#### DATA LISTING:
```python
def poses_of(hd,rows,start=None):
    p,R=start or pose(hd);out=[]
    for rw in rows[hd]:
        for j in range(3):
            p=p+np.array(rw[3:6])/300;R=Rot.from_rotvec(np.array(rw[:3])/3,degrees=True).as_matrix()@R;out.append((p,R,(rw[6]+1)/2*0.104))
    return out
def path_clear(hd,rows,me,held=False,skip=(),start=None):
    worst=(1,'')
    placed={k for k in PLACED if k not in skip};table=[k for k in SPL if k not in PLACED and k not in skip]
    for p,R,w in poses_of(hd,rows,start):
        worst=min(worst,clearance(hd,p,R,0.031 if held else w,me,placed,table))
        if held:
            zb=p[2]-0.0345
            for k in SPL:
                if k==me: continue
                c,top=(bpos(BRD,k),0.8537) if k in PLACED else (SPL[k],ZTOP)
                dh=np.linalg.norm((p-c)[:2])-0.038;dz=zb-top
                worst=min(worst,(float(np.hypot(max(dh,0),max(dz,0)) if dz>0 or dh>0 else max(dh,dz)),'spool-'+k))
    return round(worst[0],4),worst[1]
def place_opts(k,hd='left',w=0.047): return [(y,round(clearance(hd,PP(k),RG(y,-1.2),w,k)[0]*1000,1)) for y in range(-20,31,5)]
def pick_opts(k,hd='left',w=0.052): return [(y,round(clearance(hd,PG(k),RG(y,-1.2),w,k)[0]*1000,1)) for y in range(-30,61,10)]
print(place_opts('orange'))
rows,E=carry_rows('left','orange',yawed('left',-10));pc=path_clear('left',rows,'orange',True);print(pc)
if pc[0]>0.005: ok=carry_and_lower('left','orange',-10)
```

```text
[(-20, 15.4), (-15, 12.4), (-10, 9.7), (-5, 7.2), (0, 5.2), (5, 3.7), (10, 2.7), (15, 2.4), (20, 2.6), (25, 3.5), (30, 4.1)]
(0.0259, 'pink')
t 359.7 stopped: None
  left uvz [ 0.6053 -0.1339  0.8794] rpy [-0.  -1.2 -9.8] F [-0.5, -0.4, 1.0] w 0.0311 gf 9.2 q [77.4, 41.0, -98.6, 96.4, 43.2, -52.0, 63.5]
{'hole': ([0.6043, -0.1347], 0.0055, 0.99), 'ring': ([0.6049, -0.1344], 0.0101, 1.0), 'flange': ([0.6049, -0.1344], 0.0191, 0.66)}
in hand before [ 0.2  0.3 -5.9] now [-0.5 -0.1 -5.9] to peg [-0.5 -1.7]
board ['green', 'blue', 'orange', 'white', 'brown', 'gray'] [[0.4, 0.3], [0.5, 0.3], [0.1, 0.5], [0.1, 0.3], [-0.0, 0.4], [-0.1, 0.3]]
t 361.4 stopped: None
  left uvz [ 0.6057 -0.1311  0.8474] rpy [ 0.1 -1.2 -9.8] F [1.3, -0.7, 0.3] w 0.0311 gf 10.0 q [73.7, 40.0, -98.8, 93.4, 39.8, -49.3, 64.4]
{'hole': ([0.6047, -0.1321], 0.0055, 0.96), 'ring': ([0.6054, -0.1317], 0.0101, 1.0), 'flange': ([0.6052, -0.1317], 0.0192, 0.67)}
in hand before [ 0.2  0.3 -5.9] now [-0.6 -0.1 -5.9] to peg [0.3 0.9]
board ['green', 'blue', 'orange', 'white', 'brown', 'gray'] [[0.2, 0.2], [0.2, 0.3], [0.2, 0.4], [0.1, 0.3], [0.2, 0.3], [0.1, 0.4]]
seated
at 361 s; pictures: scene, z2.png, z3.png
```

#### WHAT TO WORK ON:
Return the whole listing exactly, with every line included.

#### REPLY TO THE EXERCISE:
```python
def poses_of(hd,rows,start=None):
    p,R=start or pose(hd);out=[]
    for rw in rows[hd]:
        for j in range(3):
            p=p+np.array(rw[3:6])/300;R=Rot.from_rotvec(np.array(rw[:3])/3,degrees=True).as_matrix()@R;out.append((p,R,(rw[6]+1)/2*0.104))
    return out
def path_clear(hd,rows,me,held=False,skip=(),start=None):
    worst=(1,'')
    placed={k for k in PLACED if k not in skip};table=[k for k in SPL if k not in PLACED and k not in skip]
    for p,R,w in poses_of(hd,rows,start):
        worst=min(worst,clearance(hd,p,R,0.031 if held else w,me,placed,table))
        if held:
            zb=p[2]-0.0345
            for k in SPL:
                if k==me: continue
                c,top=(bpos(BRD,k),0.8537) if k in PLACED else (SPL[k],ZTOP)
                dh=np.linalg.norm((p-c)[:2])-0.038;dz=zb-top
                worst=min(worst,(float(np.hypot(max(dh,0),max(dz,0)) if dz>0 or dh>0 else max(dh,dz)),'spool-'+k))
    return round(worst[0],4),worst[1]
def place_opts(k,hd='left',w=0.047): return [(y,round(clearance(hd,PP(k),RG(y,-1.2),w,k)[0]*1000,1)) for y in range(-20,31,5)]
def pick_opts(k,hd='left',w=0.052): return [(y,round(clearance(hd,PG(k),RG(y,-1.2),w,k)[0]*1000,1)) for y in range(-30,61,10)]
print(place_opts('orange'))
rows,E=carry_rows('left','orange',yawed('left',-10));pc=path_clear('left',rows,'orange',True);print(pc)
if pc[0]>0.005: ok=carry_and_lower('left','orange',-10)
```

```text
[(-20, 15.4), (-15, 12.4), (-10, 9.7), (-5, 7.2), (0, 5.2), (5, 3.7), (10, 2.7), (15, 2.4), (20, 2.6), (25, 3.5), (30, 4.1)]
(0.0259, 'pink')
t 359.7 stopped: None
  left uvz [ 0.6053 -0.1339  0.8794] rpy [-0.  -1.2 -9.8] F [-0.5, -0.4, 1.0] w 0.0311 gf 9.2 q [77.4, 41.0, -98.6, 96.4, 43.2, -52.0, 63.5]
{'hole': ([0.6043, -0.1347], 0.0055, 0.99), 'ring': ([0.6049, -0.1344], 0.0101, 1.0), 'flange': ([0.6049, -0.1344], 0.0191, 0.66)}
in hand before [ 0.2  0.3 -5.9] now [-0.5 -0.1 -5.9] to peg [-0.5 -1.7]
board ['green', 'blue', 'orange', 'white', 'brown', 'gray'] [[0.4, 0.3], [0.5, 0.3], [0.1, 0.5], [0.1, 0.3], [-0.0, 0.4], [-0.1, 0.3]]
t 361.4 stopped: None
  left uvz [ 0.6057 -0.1311  0.8474] rpy [ 0.1 -1.2 -9.8] F [1.3, -0.7, 0.3] w 0.0311 gf 10.0 q [73.7, 40.0, -98.8, 93.4, 39.8, -49.3, 64.4]
{'hole': ([0.6047, -0.1321], 0.0055, 0.96), 'ring': ([0.6054, -0.1317], 0.0101, 1.0), 'flange': ([0.6052, -0.1317], 0.0192, 0.67)}
in hand before [ 0.2  0.3 -5.9] now [-0.6 -0.1 -5.9] to peg [0.3 0.9]
board ['green', 'blue', 'orange', 'white', 'brown', 'gray'] [[0.2, 0.2], [0.2, 0.3], [0.2, 0.4], [0.1, 0.3], [0.2, 0.3], [0.1, 0.4]]
seated
at 361 s; pictures: scene, z2.png, z3.png
```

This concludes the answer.